Lo demás sólo barro,
masa informe de donde surge el alma.
La muerte sea quizás
despojar al cuerpo de su memoria,
depositar las cañas, más el lodo
gris de nuestras miserias,
ante la puerta cerrada del cielo.
Quizá la muerte sea
perder la memoria de nuestras manos.
De MEMORIA DEL AMOR DESHABITADO
LA AUSENCIA
Dijiste Adios en un suspiro inaudible
y se derrumbó a mi alrededor el aire.
Se me desprendió la piel como un ropaje
gastado, como una mudable coraza.
Parálisis de la sangre.
El amor cristalizado.
Algún día aparecerás de repente
y tomaremos un café tibio de disculpas,
como si no hubiera existido la ausencia.
Y el paréntesis del tiempo nos cabrá
entonces en los bolsillos.
De LA PIEDRA NOCTURNA
NAUFRAGIOS
Yo soy todos los restos del naufragio
yo soy todo lo que queda.
No busquéis esperanzas en la arena,
no hallaréis ni los ojos
ni la boca
ni la frente
ni hallaréis la mano izquierda.
Yo soy todo lo que queda,
que es bien poco.
Yo soy todos los ojos del insecto
yo soy todo lo que mira.
No busquéis telarañas en el aire,
no hallaréis ni las alas
ni las patas
ni la sangre
ni hallaréis la presa destrozada.
Yo soy todo lo que queda,
que no es nada.
De LA TEMPLANZA Y OTROS GEOREMAS
LA CASA DEL MELOCOTONERO
(Estampa japonesa)
En la casa del melocotonero
se para una figura cada tarde.
Admira rama y fruto con ternura,
como se sonríe a un niño que crece.
Se demora, con paciencia, esperando
que la luz vista de gala la piel
dulce y fragante.
Aún se emociona.
Ha cedido al mandato del asombro,
que triunfa a pesar del desencanto.
Y sonríe como un niño que juega
(aquél que fue en las tierras de Ishikawa).
La luz pasa, el árbol se repliega
en la penumbra.

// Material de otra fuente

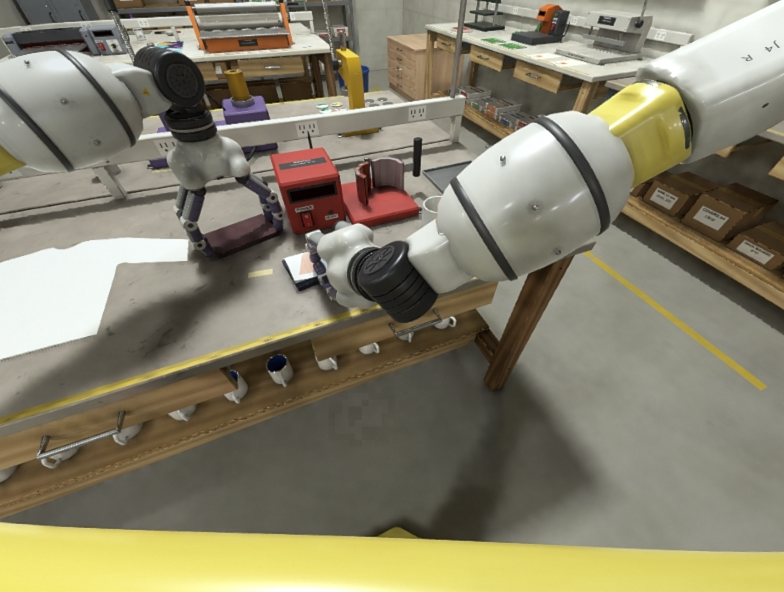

Chirría la vieja
cancela de la huerta.
Bajo el umbral de la casa aún
le dura la sonrisa.
De UN RELÁMPAGO ATRAPADO EN UN PUÑO
HAIKUS
Aire en los pinos,
ahuyenta a los gorriones.
Éste es su reino.
Rumor del agua
calma mi furia.
!Qué misterio insondable!
Un fogonazo
de luz en las tinieblas.
Eso es un haiku.
De ABISALES
INCONSCIENTES
Los monos no tienen conciencia de la muerte.
Las hembras sostienen en brazos a sus crías
muertas, como si fueran muñecas de trapo.
Se quedan asombradas porque no se mueven
e intentan darles de mamar sin ningún éxito.
Para ellos no hizo películas Bergman,
Tolstoi no expuso sus pecados capitales
ni Mozart compuso su más sentido Réquiem.
En la historia de la evolución representan
la edad de la inocencia, estar y no estar.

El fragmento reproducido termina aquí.